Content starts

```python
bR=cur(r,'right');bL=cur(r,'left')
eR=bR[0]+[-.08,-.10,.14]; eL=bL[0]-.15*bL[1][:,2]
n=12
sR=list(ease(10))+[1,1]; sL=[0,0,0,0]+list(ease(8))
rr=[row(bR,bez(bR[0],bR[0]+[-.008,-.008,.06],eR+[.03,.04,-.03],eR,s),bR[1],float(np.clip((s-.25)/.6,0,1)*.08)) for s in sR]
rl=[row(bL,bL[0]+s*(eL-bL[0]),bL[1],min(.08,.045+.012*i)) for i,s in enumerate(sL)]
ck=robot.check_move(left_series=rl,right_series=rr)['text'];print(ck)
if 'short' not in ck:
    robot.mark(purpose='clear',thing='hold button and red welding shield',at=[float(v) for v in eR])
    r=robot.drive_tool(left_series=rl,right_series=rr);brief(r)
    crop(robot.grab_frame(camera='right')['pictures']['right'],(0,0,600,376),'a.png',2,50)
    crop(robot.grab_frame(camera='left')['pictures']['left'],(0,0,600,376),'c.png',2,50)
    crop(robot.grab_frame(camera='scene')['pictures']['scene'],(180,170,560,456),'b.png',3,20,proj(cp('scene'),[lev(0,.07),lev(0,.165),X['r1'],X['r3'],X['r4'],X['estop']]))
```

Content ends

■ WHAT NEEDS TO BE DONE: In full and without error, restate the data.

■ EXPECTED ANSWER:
```python
bR=cur(r,'right');bL=cur(r,'left')
eR=bR[0]+[-.08,-.10,.14]; eL=bL[0]-.15*bL[1][:,2]
n=12
sR=list(ease(10))+[1,1]; sL=[0,0,0,0]+list(ease(8))
rr=[row(bR,bez(bR[0],bR[0]+[-.008,-.008,.06],eR+[.03,.04,-.03],eR,s),bR[1],float(np.clip((s-.25)/.6,0,1)*.08)) for s in sR]
rl=[row(bL,bL[0]+s*(eL-bL[0]),bL[1],min(.08,.045+.012*i)) for i,s in enumerate(sL)]
ck=robot.check_move(left_series=rl,right_series=rr)['text'];print(ck)
if 'short' not in ck:
    robot.mark(purpose='clear',thing='hold button and red welding shield',at=[float(v) for v in eR])
    r=robot.drive_tool(left_series=rl,right_series=rr);brief(r)
    crop(robot.grab_frame(camera='right')['pictures']['right'],(0,0,600,376),'a.png',2,50)
    crop(robot.grab_frame(camera='left')['pictures']['left'],(0,0,600,376),'c.png',2,50)
    crop(robot.grab_frame(camera='scene')['pictures']['scene'],(180,170,560,456),'b.png',3,20,proj(cp('scene'),[lev(0,.07),lev(0,.165),X['r1'],X['r3'],X['r4'],X['estop']]))
```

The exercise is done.